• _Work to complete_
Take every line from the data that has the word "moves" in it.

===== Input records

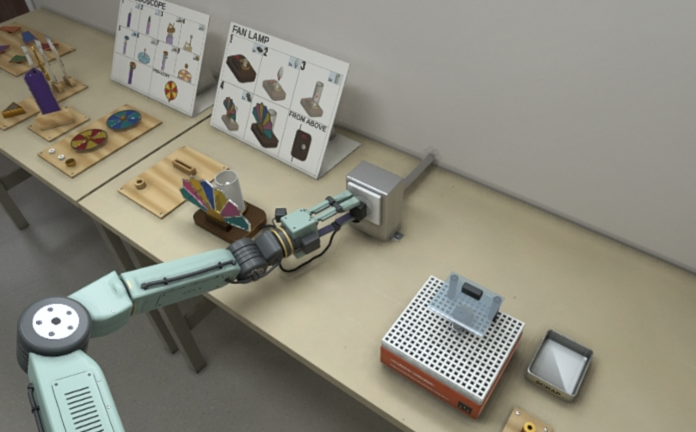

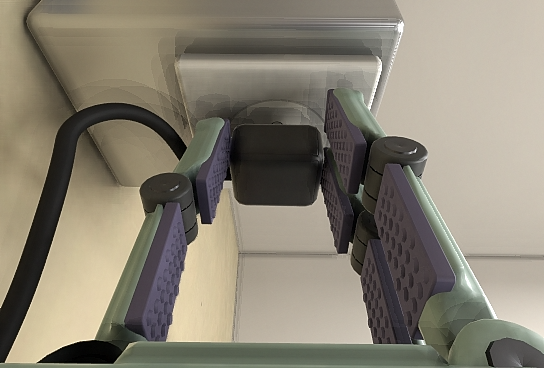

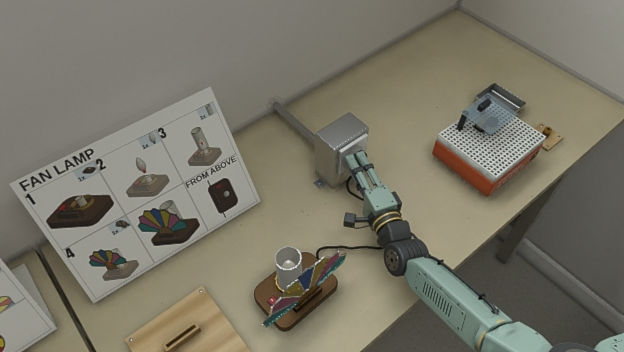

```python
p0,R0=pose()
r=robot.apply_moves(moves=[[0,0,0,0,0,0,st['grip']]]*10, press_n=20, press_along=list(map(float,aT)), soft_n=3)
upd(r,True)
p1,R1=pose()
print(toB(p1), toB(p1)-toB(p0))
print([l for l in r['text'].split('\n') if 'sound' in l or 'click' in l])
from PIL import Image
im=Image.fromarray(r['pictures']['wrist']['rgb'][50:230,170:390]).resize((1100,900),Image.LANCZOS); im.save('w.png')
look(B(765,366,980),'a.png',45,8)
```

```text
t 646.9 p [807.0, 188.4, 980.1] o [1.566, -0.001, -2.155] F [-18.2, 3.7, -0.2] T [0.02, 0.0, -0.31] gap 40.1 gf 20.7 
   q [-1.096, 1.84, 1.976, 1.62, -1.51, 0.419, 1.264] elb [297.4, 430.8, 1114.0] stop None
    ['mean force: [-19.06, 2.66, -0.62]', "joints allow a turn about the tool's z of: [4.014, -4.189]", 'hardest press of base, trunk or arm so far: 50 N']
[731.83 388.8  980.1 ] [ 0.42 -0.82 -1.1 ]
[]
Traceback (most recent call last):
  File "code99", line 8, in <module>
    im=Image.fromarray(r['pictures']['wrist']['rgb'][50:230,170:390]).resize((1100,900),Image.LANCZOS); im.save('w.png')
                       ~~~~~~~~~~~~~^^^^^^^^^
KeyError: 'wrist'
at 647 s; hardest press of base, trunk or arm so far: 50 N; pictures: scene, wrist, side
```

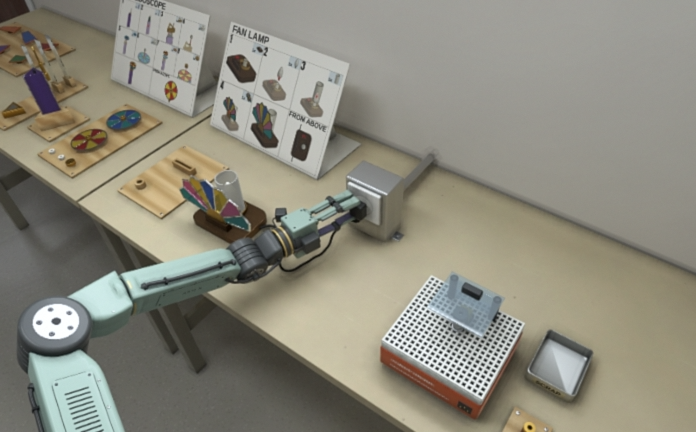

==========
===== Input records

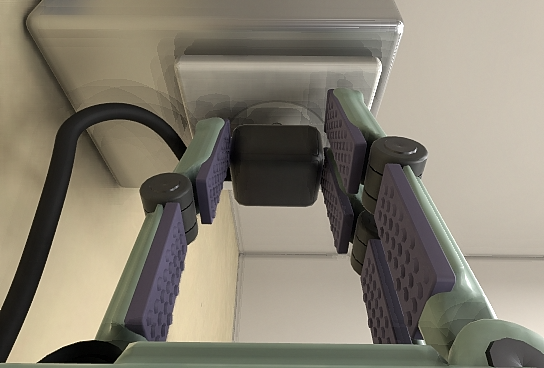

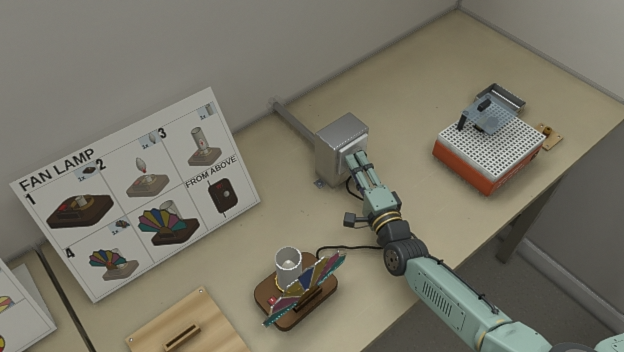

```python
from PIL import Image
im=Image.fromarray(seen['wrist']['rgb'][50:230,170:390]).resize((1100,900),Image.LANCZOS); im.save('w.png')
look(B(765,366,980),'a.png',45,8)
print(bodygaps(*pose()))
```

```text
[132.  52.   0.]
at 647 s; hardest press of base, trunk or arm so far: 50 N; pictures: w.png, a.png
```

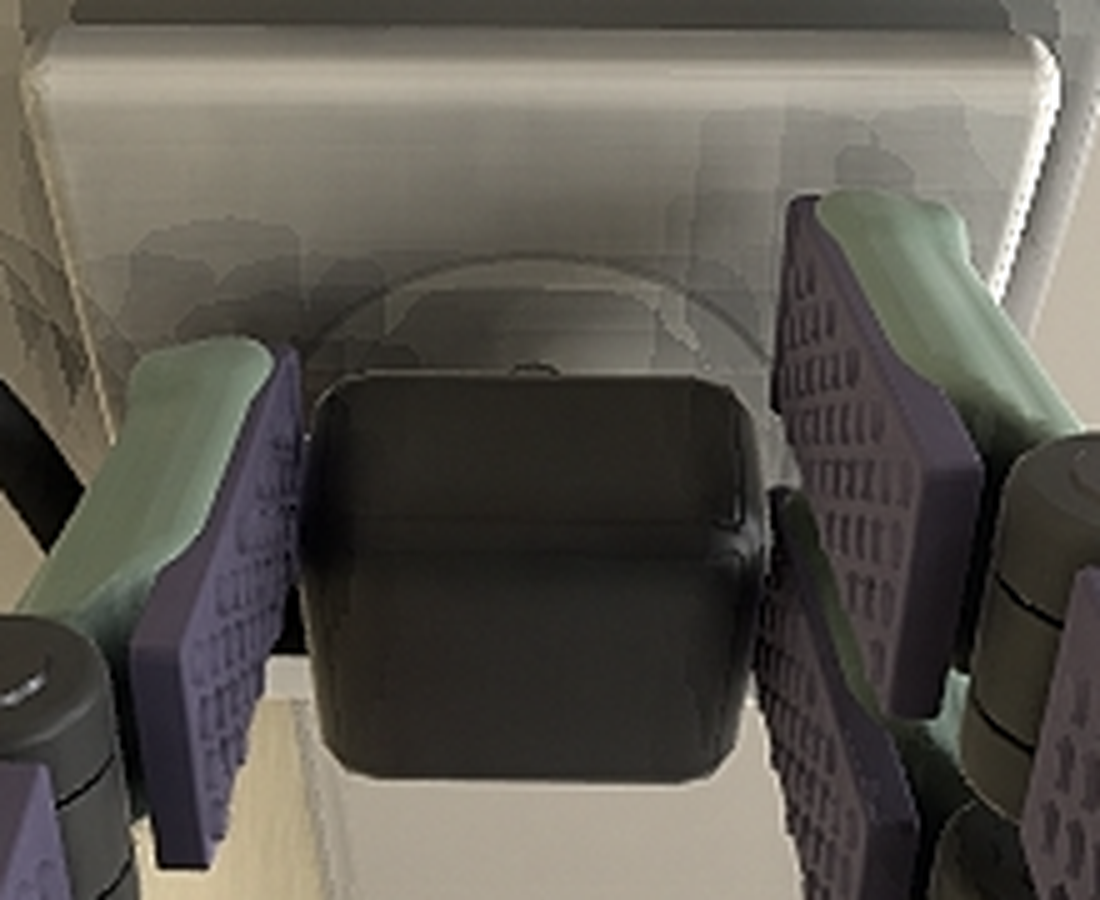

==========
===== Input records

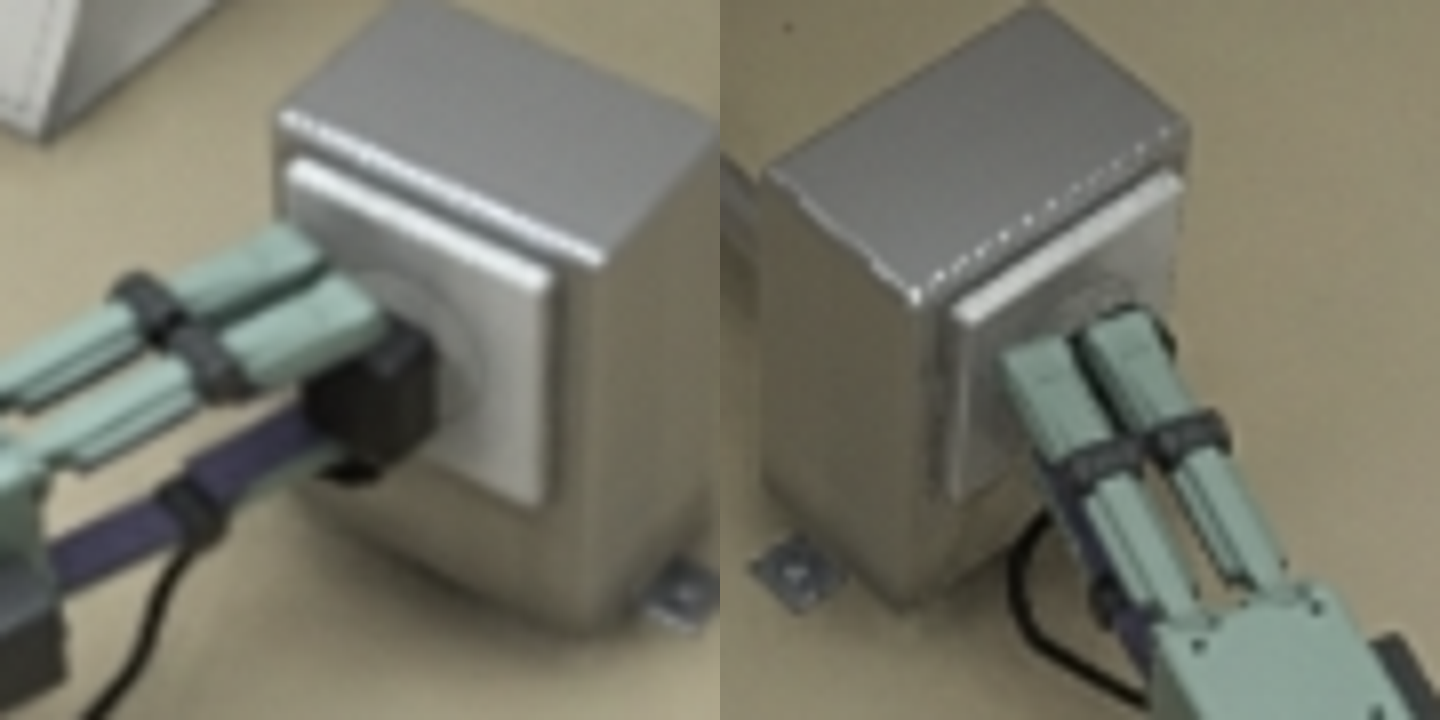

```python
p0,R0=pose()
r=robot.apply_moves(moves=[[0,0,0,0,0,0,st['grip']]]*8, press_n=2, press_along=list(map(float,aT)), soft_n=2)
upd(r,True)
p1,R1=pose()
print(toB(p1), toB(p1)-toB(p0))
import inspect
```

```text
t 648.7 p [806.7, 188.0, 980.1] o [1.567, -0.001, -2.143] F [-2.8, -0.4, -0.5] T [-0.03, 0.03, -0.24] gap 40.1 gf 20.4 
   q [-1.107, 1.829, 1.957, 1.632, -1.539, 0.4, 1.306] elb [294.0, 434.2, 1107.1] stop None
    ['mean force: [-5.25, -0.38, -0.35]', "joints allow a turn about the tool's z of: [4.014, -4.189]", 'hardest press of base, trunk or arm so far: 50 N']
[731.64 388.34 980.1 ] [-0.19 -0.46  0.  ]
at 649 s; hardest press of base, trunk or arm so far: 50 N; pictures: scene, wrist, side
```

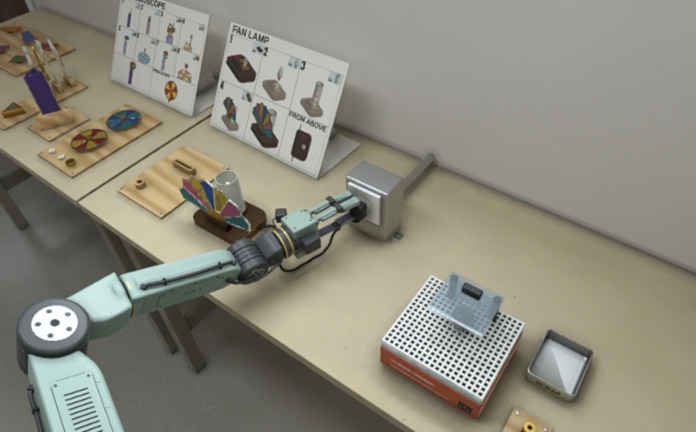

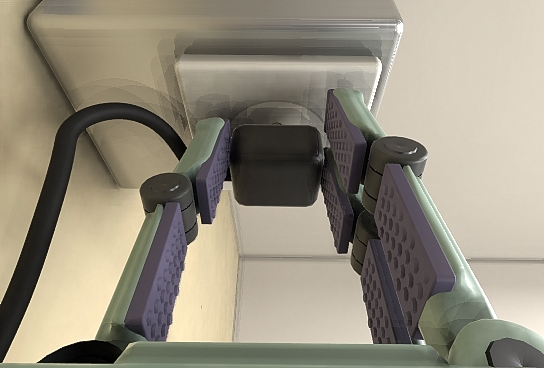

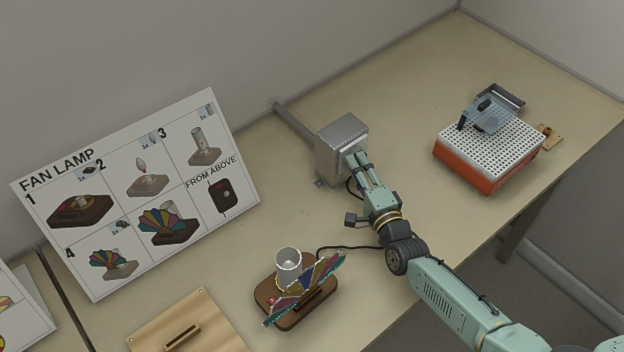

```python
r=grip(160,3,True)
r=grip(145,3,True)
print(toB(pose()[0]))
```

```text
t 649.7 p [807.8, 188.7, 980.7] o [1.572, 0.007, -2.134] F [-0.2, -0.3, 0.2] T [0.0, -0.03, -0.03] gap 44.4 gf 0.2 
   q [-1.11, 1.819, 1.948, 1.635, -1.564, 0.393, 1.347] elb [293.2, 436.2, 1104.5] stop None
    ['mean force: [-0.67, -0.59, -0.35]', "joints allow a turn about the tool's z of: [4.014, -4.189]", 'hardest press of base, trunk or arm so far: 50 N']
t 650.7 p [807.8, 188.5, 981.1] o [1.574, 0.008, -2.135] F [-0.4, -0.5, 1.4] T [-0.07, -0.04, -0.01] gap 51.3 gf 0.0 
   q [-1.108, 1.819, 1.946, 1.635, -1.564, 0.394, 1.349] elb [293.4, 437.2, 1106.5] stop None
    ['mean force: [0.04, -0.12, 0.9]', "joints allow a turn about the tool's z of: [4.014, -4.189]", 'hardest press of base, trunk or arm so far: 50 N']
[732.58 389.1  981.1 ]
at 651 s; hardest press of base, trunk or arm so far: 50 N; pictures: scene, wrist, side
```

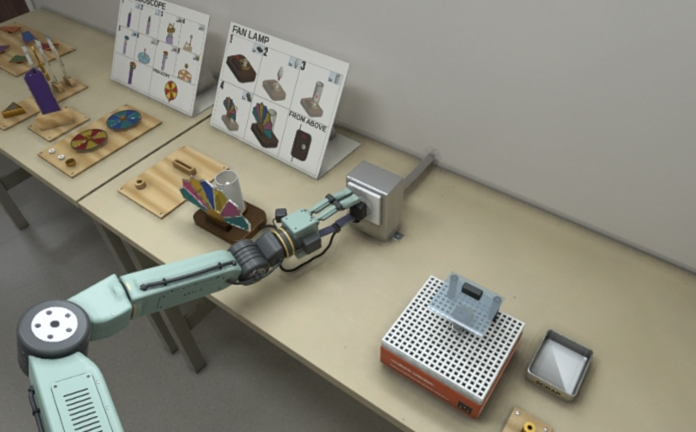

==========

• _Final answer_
r=robot.apply_moves(moves=[[0,0,0,0,0,0,st['grip']]]*10, press_n=20, press_along=list(map(float,aT)), soft_n=3)
r=robot.apply_moves(moves=[[0,0,0,0,0,0,st['grip']]]*8, press_n=2, press_along=list(map(float,aT)), soft_n=2)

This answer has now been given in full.